Dracula: The Original Is A Catholic Classic
- Christopher Potratz
- Oct 25, 2014
- 2 min read
(CHRISM NEWS/ SUZANNE CARL) It's the season for ghouls and ghosts. Classic Halloween tales of Vampires and Frankenstein have been replaced with zombies, serial killers and reluctant vampires who really regret it, but they just have to drink your blood. This sympathetic view of evil is destructive to the soul. It makes accomodations for the evil. It doesn't try to fight it, but to tolerate it. After all, who are we to judge the sad attractive vampire who only wishes to take the pretty girl away from friends and family for all eternity!
Had enough, but still want a spooky scare for Halloween?
The answer is the original Bram Stoker's Dracula. The book, NOT the movie.
From the beginning, we are presented with young people who are on the verge of marriage. Many critics have described the book as a Freudian study of repressed sexuality in the Victorian era. This misses the mark. Bram Stoker was an Irish Catholic, and that Catholicism permeates the entire novel.

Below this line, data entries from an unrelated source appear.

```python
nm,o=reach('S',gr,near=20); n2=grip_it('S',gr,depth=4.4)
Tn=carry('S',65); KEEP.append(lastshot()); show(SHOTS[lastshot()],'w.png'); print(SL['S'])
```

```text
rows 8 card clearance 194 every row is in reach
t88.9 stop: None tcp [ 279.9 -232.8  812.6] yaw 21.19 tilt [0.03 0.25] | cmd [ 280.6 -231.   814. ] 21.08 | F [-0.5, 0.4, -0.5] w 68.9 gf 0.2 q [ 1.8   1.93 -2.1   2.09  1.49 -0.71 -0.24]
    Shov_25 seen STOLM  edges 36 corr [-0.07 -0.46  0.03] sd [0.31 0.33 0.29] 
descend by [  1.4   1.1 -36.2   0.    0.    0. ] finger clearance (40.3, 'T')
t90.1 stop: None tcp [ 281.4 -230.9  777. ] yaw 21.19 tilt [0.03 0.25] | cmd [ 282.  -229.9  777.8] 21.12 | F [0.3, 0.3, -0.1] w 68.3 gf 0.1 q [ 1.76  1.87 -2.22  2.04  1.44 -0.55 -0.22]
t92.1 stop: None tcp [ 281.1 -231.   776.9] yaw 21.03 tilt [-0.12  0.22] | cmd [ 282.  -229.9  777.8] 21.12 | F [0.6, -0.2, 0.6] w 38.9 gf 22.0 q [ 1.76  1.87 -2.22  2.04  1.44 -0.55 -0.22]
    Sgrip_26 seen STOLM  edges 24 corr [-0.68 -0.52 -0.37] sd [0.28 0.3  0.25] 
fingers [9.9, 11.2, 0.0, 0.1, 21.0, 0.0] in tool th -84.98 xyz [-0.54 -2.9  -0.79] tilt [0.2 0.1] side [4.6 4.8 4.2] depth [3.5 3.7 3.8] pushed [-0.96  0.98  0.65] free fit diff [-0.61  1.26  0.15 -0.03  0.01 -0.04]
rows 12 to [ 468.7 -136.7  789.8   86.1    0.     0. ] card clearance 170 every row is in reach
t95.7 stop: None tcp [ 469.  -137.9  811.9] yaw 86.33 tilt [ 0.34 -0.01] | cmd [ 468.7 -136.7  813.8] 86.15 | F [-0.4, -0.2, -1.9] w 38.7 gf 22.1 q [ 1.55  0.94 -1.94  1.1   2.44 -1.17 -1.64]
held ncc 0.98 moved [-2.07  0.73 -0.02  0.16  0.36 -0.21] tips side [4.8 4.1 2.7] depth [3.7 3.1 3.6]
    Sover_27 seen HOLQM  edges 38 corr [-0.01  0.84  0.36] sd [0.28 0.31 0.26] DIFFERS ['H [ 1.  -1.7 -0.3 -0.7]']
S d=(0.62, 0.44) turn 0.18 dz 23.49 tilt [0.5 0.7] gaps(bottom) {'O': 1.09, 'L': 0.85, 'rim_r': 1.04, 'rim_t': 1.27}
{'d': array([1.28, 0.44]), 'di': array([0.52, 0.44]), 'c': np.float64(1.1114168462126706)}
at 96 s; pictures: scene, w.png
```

What does Van Helsing use to fend off the Count? The Eucharist of course. Early in the novel, once it has been established that a vampire is at work, Van Helsing leaves his Anglican friends to receive a dispensation from his priest to take the Hosts with him into battle. The Host is described by Jonathon Harker as, "For him (Van Helsing), the most sacred of possessions."
Without the Catholics in the novel, all of these poor Anglicans would be at a loss. When Jonathan Harker escapes from Dracula's castle, it is cloistered nuns who save him. When Mina arrives at the cloister to take him home, they are married by a Catholic priest.
When Mina has been tainted by Dracula, she is distraught to learn that she is "unclean." How does she know? Van Helsing touches the Eucharist to her forehead, and it leaves a burning scar.
Catholic novels, particularly ones in which the Eucharist plays the greatest role in overcoming evil, are rare. Take a spooky break this Halloween season, and enjoy. Dracula - a Catholic classic.